The Engineers finished the 2017–18 season 16–11, 8–6 in NEWMAC play, to finish in fourth place. In the NEWMAC tournament, they lost to the MIT in the championship game and failed to qualify for the 2018 NCAA Division III men's basketball tournament.

==Schedule==

| Regular season |

| Date time, TV | Rank^{#} | Opponent^{#} | Result | Record | Site (attendance) city, state |
Regular season
| 11/13/2018* 7:00 p.m. |  | Albertus Magnus | W 106–82 | 1–0 (0–0) | Harrington Auditorium (500) Worcester, MA |
| 11/16/2018* 5:30 p.m. |  | SUNY Potsdam Ted Coghlin Memorial Tournament | W 86–71 | 2–0 (0–0) | Harrington Auditorium (300) Worcester, MA |
| 11/17/2018* 3:00 p.m. |  | William Paterson Ted Coghlin Memorial Tournament | W 65–57 | 3–0 (0–0) | Harrington Auditorium (400) Worcester, MA |
| 11/20/2018* 5:33 p.m. |  | Worcester State | W 90–71 | 4–0 (0–0) | Harrington Auditorium (300) Worcester, MA |
| 11/27/2018* 7:00 p.m. |  | at Tufts | W 89–66 | 5–0 (0–0) | Cousens Gym (143) Medford, MA |
| 12/01/2018* 12:00 p.m. |  | at Fitchburg State | W 63–56 | 6–0 (0–0) | Recreation Center (70) Fitchburg, MA |
| 12/04/2018* 6:00 p.m. |  | at Framingham State | W 70–61 | 7–0 (0–0) | Athletic and Recreation Center (278) Framingham, MA |
| 12/16/2018* 1:00 p.m. |  | Husson | W 86–71 | 8–0 (0–0) | Harrington Auditorium (300) Worcester, MA |
| 12/29/2018* 7:00 p.m. |  | vs.
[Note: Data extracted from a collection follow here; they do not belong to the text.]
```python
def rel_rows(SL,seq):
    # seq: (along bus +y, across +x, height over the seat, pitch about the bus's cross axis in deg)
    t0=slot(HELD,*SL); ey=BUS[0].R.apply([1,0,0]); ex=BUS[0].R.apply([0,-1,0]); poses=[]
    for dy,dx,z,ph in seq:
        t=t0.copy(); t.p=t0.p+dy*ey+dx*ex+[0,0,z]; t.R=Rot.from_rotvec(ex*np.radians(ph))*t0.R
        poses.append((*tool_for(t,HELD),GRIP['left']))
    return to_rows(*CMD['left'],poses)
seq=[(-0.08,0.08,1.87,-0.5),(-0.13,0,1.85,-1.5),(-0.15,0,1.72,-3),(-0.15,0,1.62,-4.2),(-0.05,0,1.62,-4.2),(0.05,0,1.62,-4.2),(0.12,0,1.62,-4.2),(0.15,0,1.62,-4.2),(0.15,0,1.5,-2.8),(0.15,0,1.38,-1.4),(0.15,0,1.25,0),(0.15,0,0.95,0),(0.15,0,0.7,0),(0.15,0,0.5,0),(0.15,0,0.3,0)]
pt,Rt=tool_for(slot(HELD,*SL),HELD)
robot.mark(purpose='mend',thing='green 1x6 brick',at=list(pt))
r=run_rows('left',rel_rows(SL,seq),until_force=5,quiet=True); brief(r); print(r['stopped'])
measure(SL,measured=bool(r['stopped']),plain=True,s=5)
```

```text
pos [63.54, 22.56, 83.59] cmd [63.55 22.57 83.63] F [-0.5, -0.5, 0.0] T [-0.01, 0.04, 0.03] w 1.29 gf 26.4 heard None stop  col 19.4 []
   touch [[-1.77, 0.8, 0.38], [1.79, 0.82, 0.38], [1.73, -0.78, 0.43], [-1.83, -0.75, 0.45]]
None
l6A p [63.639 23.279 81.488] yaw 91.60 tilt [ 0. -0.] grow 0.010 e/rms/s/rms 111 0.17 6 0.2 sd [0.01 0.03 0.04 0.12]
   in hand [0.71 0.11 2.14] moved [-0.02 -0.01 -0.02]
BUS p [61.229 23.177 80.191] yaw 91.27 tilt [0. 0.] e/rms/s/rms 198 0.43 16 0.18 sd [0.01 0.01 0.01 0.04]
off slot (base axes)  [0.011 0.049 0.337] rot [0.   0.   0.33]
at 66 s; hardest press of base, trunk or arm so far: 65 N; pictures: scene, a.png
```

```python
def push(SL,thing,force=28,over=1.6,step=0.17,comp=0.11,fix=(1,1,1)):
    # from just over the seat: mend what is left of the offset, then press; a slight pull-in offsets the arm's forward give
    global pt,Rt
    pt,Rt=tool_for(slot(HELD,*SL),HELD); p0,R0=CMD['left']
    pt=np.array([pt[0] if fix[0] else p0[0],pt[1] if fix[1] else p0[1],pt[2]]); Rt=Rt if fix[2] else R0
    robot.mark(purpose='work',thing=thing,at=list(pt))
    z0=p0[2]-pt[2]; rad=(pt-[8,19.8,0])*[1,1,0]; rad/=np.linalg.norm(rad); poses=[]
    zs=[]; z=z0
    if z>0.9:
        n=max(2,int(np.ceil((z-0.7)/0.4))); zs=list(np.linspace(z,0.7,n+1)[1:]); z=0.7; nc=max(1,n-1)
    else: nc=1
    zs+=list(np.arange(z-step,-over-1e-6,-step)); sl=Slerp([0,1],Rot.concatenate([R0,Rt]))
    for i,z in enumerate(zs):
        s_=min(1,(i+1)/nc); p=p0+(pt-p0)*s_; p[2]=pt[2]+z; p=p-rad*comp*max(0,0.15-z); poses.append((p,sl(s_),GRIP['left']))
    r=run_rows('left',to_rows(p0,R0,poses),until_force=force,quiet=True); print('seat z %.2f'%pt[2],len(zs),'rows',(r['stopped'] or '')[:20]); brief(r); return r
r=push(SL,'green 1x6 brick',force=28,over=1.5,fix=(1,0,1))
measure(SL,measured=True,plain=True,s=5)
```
Maryville Tampa Bay Shootout | L 60–67 | 8–1 (0–0) | Tampa Prep (40) Tampa, FL |
| 12/30/2018* 1:00 p.m. |  | vs. DePauw Tampa Bay Shootout | L 73–77 | 8–2 (0–0) | Tampa Prep (40) Tampa, FL |
| 01/02/2019 6:00 p.m. | No. 7 | at MIT | L 44–74 | 9–3 (0–1) | Rockwell Cage (225) Cambridge, MA |
| 01/5/2019 2:00 p.m. |  | at Babson | L 60–64 | 9–4 (0–2) | Staake Gymnasium (452) Wellesley, MA |
| 01/09/2019 7:00 p.m. |  | Wheaton | W 70–46 | 10–4 (1–2) | Harrington Auditorium (300) Worcester, MA |
| 01/12/2017 2:00 p.m. |  | Coast Guard | W 71–68 | 11–4 (2–2) | Harrington Auditorium (500) Worcester, MA |
| 01/16/2019 8:00 p.m. |  | Emerson | W 65–63 | 12–4 (3–2) | Harrington Auditorium (400) Worcester, MA |
| 01/19/2019 3:00 p.m. |  | at Clark | W 74–60 | 13–4 (4–2) | George F. Kneller Athletics Center (373) Worcester, MA |
| 01/23/2019 7:00 p.m. |  | Springfield | W 79–66 | 14–4 (5–2) | Harrington Auditorium (300) Worcester, MA |
| 01/26/2019 3:00 p.m. |  | at Wheaton | W 71–58 | 15–4 (6–2) | Emerson Gymnasium (234) Norton, MA |
| 01/30/2019 7:00 p.m. |  | Clark | W 79–55 | 16–4 (7–2) | Harrington Auditorium (400) Worcester, MA |
| 02/02/2019 1:00 p.m. |  | at Coast Guard | L 58–73 | 16–5 (7–3) | Roland Hall (252) New London, CT |
| 02/06/2019 8:00 p.m. |  | Babson | W 70–61 | 17–5 (8–3) | Harrington Auditorium (400) Worcester, MA |
| 02/09/2019 1:00 p.m. |  | at Emerson | L 70–73 | 17–6 (8–4) | Bobbi Brown and Steven Plofker Gym (200) Boston, MA |
| 02/13/2019 7:00 p.m. |  | at Springfield | L 67–74 | 17–7 (8–5) | Blake Arena (450) Springfield, MA |
| 02/16/2019 1:00 p.m. |  | No. 8 MIT | L 81–84 | 17–8 (8–6) | Harrington Auditorium (1,100) Worcester, MA |
NEWMAC men's tournament
| 02/19/2019* 7:00 p.m. |  | at Babson (4) NEWMAC quarterfinals | W 55–53 | 18–8 (8–6) | Staake Gymnasium (708) Wellesley, MA |
| 02/21/2019* 7:00 p.m. |  | at No. 7 MIT (1) NEWMAC semifinals | W 55–53 | 19–8 (8–6) | Rockwell Cage (615) Cambridge, MA |
| 02/23/2019* 1:00 p.m. |  | at Emerson (2) NEWMAC championship | L 75–93 | 19–9 (8–6) | Bobbi Brown and Steven Plofker Gym (350) Boston, MA |
*Non-conference game. ^{#}Rankings from D3hoops.com. (#) Tournament seedings in parentheses. All times are in Eastern.